西海のミカン産地、再生目指す 白崎地区の基盤整備事業 区画整理で作業効率化 モデルケースに

県内初の果樹地を対象とした白崎地区の基盤整備事業。全体の約8割が完成した=西海市西彼町

 県内有数のミカン産地である西海市。高齢化や後継者不足で栽培面積や生産量が低迷する中、同市西彼町白崎地区の山間地で県内初の果樹地の基盤整備事業が進んでいる。区画整理で作業効率が増した農地を、規模拡大を目指す農家に貸し出す。関係者は「ミカンの産地再生のモデルケースに」と期待を寄せている。

■雑木林
 西彼杵道路から大村湾方面に視線を向けると、頂上部が整地された小高い山が見えてくる。着工前は青々とした雑木林だった。整備が進む標高約100メートルの白崎土地改良区。耕作放棄地約12ヘクタールを含む計17ヘクタールの予定地で、かつての“ミカン山”がよみがえりつつある。
 個々の面積が狭く、形もバラバラな段々畑や、耕作放棄地は整地され、軽トラックや薬剤散布の車両が果樹の列に横付けできるよう作業路が整備された。隣接する下岳地区の1.3ヘクタールで栽培する瀬川泰裕さん(40)は、白崎地区に農地1.2ヘクタールを借りて規模を拡大。「農地が1区画にまとまっていて作業ロスがない」と効率化を実感している。
 西彼町では昭和30~40年代にかけてミカン生産が拡大し、芋や麦などからの転換が進んだ。しかし、1972(昭和47)年には全国的な生産過剰やオレンジの輸入拡大などの影響で価格が暴落。75年からは政府の減反政策が進められた。県内の早生温州を含むミカンの栽培面積は76年の1万7350ヘクタール、収穫量は79年の36万7200トンをピークに減少に転じていった。
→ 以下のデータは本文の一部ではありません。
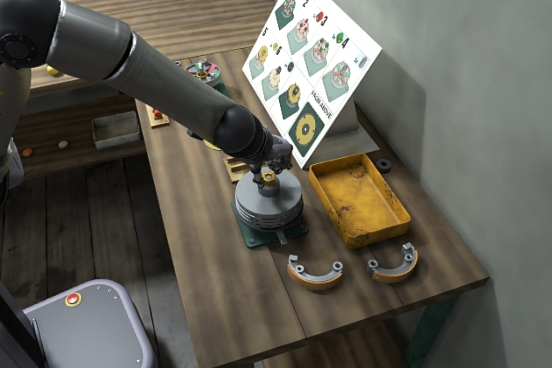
着工前の2018年8月。離農が進み放棄された畑は雑木林になっていた(県提供)

■高品質
 農家は品種を切り替え、高品質のミカン作りに取り組んだ。80年代後半から90年代前半にかけて、西海市で生産された温州ミカンは日本一の高値で取引されたことも。一方、車や機械が入らず手付かずとなった農地が徐々に拡大。高齢化や後継者不足が重なり、白崎土地改良区でも地権者の大半が離農し、数戸が農業を続けるだけになった。
 2019年、ミカンの栽培面積は県全体で4410ヘクタール、収穫量は8万5200トンにまで落ち込んだ。JA長崎せいひによると、西海市内の栽培面積は18年時点で約260ヘクタール、生産者は約300人と10年前の6割程度になった。さらに県全体の耕作放棄地(19年)は1万7千ヘクタールで全農地の約27%だが、西海市は2900ヘクタールで58%と県全体を上回っている。
 栽培面積と生産者の減少傾向を受け、JA長崎せいひ大西海みかん部会や、西海市、農業委員会などは10年、市内の遊休農地の集約を図ろうと委員会を発足。翌年、生産者の意向をアンケートしたところ「農地を貸したい」「借りたい」との声はあったが、「個々の農地が狭く効率化ができない」などの理由で、実績にはつながらなかった。

■担い手
 そんな中、14年に政府の農業成長戦略の柱として、農地中間管理機構(農地バンク)の集積制度がスタート。離農者の農地や耕作放棄地を借り受け、農業法人や集落営農など地域の担い手に貸し出すことが可能になった。白崎地区ではJAや県、市、地権者が協力して基盤整備事業にも取り組み、16年の国の事業採択を受け、18年に着工した。
 総事業費は約15億円で23年度完成予定。国が55%、残りを県、市、地元が負担する。果樹は畑地と異なり、本格的に出荷できるまで3、4年がかかり当初は収益が見込めない。このため、新規就農ではなく既存の農地に合わせて規模拡大に取り組む農家が参入した。
 県県央振興局農林部によると、意欲ある農家に農地を集約することで国の制度を活用。地元負担の軽減につなげ、地権者の合意形成が進んだという。同部は「県内には山間地の耕作放棄地が多い。白崎の事例は持続可能な農業に向けた好事例になる」としている。
 区画整理はこれまでに約14ヘクタールで完了、原口早生などミカンの苗木約1万本や、サツマイモなどが植えられた。残る約3ヘクタールは21年夏までに完成する予定。23年春までに給水所も設け、水の心配もなくなるという。
 整備事業に関わったJA長崎せいひ北部営農経済センターの浦口大輔さんは「管内では西海市の小迎地区や西彼長与町でも事業化の動きがある。基盤整備された地区に特化したミカンのブランド化にも、今後取り組みたい」と産地再生へ期待を込めている。